While the digital oilfield future looks assured, the path to its full introduction and widespread application is not at all straightforward despite recent technological advancements. As with most new technologies, there is more to their application than just the associated software and hardware. Many oil companies have, and continue to struggle with their ability to integrate the vast amount of data from different sources many of which operate on different IT platforms. To address this, attempts have been made to standardise data flows. A prototype of a standard for drilling data and applications dubbed ‘Wellsite Information Transfer Standard Markup Language’ was released in 2001 under a collaborative effort by most of the oil and gas majors and became widely adopted. A programme to develop a follow-up standard ‘PRODML’ was launched in August 2005 by, among others, BP, Statoil, Shell, Chevron, ExxonMobil, Halliburton and Schlumberger. Its aim was to be a low cost, low risk yet highly innovative environment for the configuration and running of advanced optimisation processes. PRODML version 1.0 was launched in July 2006. This is already helping the industry move closer to the concept of the digital oilfield.

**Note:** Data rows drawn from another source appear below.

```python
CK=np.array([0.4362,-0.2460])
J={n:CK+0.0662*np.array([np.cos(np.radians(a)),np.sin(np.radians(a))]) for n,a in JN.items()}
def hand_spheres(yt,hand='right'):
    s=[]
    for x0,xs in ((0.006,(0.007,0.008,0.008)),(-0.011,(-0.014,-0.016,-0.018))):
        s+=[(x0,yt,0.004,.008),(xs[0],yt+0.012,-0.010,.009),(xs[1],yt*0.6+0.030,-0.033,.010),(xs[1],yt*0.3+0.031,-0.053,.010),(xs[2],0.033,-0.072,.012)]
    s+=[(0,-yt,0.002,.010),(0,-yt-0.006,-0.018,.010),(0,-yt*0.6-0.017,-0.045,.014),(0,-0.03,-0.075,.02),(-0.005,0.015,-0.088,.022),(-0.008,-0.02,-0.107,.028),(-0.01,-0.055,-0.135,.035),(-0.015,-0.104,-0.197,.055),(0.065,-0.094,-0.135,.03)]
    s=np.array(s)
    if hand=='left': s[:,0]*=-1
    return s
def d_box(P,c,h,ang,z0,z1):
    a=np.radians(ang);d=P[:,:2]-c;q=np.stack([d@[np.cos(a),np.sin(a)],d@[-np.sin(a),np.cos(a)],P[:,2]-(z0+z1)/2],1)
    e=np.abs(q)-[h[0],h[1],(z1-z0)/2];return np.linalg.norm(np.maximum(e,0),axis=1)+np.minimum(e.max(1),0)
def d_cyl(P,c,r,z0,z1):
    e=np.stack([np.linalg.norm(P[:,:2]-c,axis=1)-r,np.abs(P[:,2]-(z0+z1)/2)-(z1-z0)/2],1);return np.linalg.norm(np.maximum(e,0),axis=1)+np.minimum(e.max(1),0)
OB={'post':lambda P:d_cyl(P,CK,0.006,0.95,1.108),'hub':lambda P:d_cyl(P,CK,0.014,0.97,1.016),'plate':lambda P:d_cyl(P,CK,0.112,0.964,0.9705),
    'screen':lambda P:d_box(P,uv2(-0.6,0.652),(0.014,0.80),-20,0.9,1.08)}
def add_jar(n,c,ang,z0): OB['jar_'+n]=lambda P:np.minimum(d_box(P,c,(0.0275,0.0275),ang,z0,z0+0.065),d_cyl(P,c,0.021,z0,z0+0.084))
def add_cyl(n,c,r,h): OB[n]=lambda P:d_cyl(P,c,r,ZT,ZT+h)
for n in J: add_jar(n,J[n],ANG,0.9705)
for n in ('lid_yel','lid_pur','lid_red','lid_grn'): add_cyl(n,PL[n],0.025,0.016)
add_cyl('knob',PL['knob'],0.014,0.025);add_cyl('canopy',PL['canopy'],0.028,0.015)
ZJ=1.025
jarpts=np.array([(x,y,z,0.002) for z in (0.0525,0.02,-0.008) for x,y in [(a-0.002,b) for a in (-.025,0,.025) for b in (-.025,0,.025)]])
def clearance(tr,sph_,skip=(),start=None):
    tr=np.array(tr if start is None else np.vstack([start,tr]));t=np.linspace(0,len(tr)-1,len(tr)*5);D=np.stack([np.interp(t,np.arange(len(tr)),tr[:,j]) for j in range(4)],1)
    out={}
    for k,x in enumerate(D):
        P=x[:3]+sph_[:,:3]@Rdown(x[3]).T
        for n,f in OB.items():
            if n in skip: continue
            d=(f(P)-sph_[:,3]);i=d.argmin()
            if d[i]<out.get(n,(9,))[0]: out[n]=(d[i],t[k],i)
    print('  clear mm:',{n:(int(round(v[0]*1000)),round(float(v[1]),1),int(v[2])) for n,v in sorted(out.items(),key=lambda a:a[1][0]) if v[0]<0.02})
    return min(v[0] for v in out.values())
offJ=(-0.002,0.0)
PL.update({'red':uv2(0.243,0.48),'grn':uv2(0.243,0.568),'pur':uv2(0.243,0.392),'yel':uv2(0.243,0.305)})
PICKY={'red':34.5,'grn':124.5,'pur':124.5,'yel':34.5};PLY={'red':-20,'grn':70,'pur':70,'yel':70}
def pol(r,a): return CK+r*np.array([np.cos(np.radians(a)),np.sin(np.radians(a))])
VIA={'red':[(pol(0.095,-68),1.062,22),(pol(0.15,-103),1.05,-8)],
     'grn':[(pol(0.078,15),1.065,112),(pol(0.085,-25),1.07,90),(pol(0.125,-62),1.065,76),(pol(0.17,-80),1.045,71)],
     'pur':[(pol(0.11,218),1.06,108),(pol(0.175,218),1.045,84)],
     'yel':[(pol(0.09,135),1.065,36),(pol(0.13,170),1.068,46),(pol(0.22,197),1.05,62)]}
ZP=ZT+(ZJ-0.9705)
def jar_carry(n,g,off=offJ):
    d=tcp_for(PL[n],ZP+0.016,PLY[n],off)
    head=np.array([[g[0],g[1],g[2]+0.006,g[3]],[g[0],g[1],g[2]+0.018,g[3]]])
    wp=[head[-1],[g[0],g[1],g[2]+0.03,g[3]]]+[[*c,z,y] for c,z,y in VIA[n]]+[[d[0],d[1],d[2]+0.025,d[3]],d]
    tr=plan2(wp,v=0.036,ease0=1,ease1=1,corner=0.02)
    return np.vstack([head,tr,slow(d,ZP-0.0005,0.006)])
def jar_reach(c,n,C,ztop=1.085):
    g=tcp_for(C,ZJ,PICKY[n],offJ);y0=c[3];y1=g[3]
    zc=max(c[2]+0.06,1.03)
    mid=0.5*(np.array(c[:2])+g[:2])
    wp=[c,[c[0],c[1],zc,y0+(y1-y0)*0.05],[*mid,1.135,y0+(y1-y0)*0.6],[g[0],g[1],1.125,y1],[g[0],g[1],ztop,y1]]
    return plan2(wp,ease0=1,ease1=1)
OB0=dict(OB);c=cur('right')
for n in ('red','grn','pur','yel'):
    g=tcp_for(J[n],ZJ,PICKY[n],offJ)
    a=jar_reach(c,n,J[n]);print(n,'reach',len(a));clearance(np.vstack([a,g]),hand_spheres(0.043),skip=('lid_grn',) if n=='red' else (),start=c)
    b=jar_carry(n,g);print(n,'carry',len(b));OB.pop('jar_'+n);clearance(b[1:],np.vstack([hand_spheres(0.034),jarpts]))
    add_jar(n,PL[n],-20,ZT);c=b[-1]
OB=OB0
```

There are other projects underway to address the data issue. For example, the Aberdeen, Scotland-based Digital Energy Exchange. This is a collaborative joint venture between several small and medium sized enterprises, who believe that “an independent, industry recognised, data exchange service is key to the realisation of the next upstream performance step change”. It says there are several reasons why the prospect of the digital oilfield is taking longer to become a reality than had been anticipated. These include: a lack of focus on people and processes and too much on the software involved; a lack of integration; too much haste to aim for a fully linked integrated model before fundamental issues have been addressed; a lack of scalability; and difficulty in sustaining momentum.
It appears that many of the challenges that have arisen on the road to the digital oilfield are on human level. The vast amount of data and its complexity require new skills and capabilities within a company to analyse them. Also, as many of the well monitoring functions become located at some distances away from the actual field site, there have been concerns that this could give rise to a loss of local familiarity with the well.
As Deloittes puts it: “Many impressive claims have, and continue to be made as to the delivered benefits of digital oilfield programmes but […] appropriate and well-thought through key performance indicators must be established up-front to ensure that the programme benefits are clearly distinguishable from other production or cost impacts.”
Ensuring the energy industry has the skills to cope with the new data demands is being addressed by the Society of Petroleum Engineers (SPE) through its IT Technical Section which is described as being “about the digital oilfield, connecting sub-surface to field operations and determining how best to enable a new kind of business and a new breed of professionals”. The Section held its first meeting in 2006 and plans to focus on: systems integration; professional development; information security; and industry forums to promote knowledge sharing, training and best practices.
While it may not yet be a fully established concept, the digital oilfield is fast becoming a reality and the practices associated with it are improving all the time. Ultimately it will succeed because the bottom line is that it means billions of barrels of oil that would not otherwise have been exploited will become accessible. And, as is already being demonstrated, digital technologies are already leading to more productive wells and more efficient field operations.